Here’s a quick example. We can list the permutations of $S_{3}$ as $(123), (132), (1)(23), (2)(13), (3)(12), (1)(2)(3)$. Here we’ve included writing fixed points so they will be easier to count. After a quick glance, the number of total fixed points is $6$, the same as the size of $S_{3}$, so the expectation is $1$.

To prove our second result, we’re now going to need a generalization of $C_{n}(x)$. This generalization will let us count the number of $m$-cycles across elements in $S_{n}$ for $1 \le m \le n$.

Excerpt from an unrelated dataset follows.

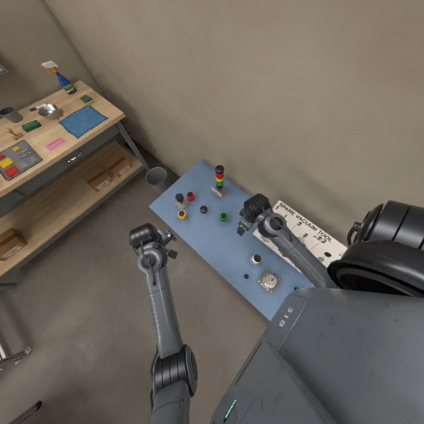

Definition 2: Let $n,m \in \mathbb{N}$ with $1 \le m \le n$. Then $C_{n,m}(x) = \sum_{\sigma \in S_{n}}x^{c_{m}(\sigma)}$, where $c_{m}(\sigma)$ is the number of $m$-cycles in $\sigma$.

Notice that in particular, $C_{n,1}(x) = C_{n}(x)$. The previous identity and Proposition 1 can be generalized for $C_{n,m}(x)$ and the proofs are just slight alterations. The analogous identity is $\sum_{n \in \mathbb{N}}C_{n,m}(x)\frac{t^n}{n!} = \exp\left\{\frac{t^{m}}{m!}x+\sum_{n \ne m}\frac{t^n}{n}\right\}$.

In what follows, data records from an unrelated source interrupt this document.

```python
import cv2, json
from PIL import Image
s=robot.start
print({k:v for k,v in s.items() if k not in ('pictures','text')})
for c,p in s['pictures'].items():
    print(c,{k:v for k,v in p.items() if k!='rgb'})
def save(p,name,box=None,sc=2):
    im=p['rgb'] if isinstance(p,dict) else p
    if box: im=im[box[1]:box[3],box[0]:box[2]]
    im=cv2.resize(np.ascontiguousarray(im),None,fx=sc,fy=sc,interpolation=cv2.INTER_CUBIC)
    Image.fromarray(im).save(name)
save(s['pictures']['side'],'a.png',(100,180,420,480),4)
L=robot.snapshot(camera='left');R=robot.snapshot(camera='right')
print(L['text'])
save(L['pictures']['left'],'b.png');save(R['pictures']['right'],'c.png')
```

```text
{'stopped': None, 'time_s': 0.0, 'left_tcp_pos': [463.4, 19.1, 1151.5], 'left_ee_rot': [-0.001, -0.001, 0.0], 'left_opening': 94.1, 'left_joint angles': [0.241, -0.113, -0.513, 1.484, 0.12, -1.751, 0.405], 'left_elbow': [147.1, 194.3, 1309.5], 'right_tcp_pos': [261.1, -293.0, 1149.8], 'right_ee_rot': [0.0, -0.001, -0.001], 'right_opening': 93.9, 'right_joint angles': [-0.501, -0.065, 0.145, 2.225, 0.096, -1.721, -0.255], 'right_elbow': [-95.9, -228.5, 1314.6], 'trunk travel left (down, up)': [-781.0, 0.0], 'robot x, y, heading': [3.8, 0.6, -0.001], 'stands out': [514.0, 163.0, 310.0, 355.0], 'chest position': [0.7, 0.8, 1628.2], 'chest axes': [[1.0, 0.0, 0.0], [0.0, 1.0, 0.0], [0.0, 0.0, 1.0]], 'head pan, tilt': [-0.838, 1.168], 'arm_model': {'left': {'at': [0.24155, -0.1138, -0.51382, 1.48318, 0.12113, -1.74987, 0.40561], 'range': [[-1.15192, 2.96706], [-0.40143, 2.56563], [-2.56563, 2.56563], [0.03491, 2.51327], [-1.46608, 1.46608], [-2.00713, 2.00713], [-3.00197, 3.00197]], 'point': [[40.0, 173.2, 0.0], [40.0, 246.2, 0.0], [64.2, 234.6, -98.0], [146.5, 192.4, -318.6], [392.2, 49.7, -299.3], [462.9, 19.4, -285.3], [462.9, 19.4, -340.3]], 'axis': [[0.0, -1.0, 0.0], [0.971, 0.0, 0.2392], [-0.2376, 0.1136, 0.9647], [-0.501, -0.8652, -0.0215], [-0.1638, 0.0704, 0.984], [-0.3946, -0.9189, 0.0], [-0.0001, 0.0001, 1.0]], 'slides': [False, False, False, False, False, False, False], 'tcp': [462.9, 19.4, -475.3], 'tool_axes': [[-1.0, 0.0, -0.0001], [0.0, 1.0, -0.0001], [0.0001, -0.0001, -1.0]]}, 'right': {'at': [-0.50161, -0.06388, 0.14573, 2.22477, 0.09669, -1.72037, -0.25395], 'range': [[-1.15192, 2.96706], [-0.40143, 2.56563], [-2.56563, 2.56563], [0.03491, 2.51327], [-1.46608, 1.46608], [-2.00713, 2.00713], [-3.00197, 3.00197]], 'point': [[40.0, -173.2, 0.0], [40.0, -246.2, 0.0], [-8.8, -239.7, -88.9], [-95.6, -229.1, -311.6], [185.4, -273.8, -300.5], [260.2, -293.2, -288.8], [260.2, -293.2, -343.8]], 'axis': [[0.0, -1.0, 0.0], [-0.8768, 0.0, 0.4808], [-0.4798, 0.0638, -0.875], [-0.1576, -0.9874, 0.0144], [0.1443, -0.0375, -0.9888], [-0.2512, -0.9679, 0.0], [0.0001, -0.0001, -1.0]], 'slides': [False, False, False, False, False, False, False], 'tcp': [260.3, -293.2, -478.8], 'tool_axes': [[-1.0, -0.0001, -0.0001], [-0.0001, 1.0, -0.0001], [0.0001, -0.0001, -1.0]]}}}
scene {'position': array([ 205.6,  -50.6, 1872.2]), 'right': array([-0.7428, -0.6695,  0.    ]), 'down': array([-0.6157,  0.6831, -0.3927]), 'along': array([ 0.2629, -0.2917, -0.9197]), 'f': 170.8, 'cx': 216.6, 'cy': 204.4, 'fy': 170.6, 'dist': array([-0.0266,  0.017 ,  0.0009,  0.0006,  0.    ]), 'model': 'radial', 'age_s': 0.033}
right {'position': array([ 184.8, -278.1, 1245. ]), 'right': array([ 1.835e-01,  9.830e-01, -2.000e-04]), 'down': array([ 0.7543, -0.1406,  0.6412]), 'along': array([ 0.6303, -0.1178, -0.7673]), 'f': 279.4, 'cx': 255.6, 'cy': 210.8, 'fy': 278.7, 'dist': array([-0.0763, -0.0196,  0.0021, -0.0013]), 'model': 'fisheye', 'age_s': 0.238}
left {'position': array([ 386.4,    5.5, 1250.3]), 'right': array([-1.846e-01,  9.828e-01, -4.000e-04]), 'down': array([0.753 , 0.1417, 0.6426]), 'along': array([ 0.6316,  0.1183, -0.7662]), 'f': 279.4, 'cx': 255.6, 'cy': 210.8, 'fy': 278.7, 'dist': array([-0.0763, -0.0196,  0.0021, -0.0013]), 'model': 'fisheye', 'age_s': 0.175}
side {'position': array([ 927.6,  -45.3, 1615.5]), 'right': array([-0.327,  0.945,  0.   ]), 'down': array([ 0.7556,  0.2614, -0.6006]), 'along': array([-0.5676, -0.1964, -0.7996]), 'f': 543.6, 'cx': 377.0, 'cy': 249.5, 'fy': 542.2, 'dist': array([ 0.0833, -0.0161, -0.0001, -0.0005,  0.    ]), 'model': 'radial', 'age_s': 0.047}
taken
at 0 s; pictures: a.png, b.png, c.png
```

The generalization of Proposition 1 for $C_{n,m}(x)$ is the following, and is left to you to try and prove (you may assume the above identity is true):

Proposition 2: The number of $m$-cycles appearing in elements of $S_{n}$, namely $M_{n}$, is given by $|S_{n}|/m$ whenever $1 \le m \le n$. In particular, $|S_{n}| = m \cdot M_{n}$.

Looking back at our example, it can be seen that if we choose any cycle of length $m$ in $S_{3}$ with $1 \le m \le 3$, the number of those cycles appearing in elements of $S_{3}$ is given by $|S_{3}|/m$. Now lets prove the existence of $\varphi_{m}$.

Proposition 3: Let $\varphi_{m}:S_{n} \rightarrow S_{n}$ be given by $\varphi(\sigma) = \sigma^{k}$, where $k \in \mathbb{N}$ and $m$ elements in $\{1,2,\ldots,n\}$ divide $k$. Then $E(n) = m$ after the map.

proof: Let $p_{1},p_{2},\ldots,p_{m} \in \{1,2,\ldots,n\}$ such that $p_{1},p_{2},\ldots,p_{m}$ divide $k$. Now consider the functions $C_{p_{i},n}(x) = \sum_{\sigma \in S_{n}}x^{c_{p_{i}}(\sigma)}$ for each $i \in \{1,2,\ldots,m\}$. By our second proposition, these functions tell us there are $|S_{n}|/p_{1}$ $p_{1}$-cycles, $|S_{n}|/p_{2}$ $p_{2}$-cycles, etc., appearing in elements of $S_{n}$. But these are all the cycles which return the identity after the map since $p_{1},p_{2},\ldots,p_{m}$ divide $k$. So the number of fixed points after the map is $\sum_{i = 1}^{m}\frac{|S_{n}|}{p_{i}}p_{i} = m|S_{n}|$. It follows that $E(n) = m$.

Examples for Proposition 3 are easy to cook up, like the previous ones, and quite fun to check. I’ll leave that for you to play around with if you feel like it. That concludes the presentation, thanks for reading!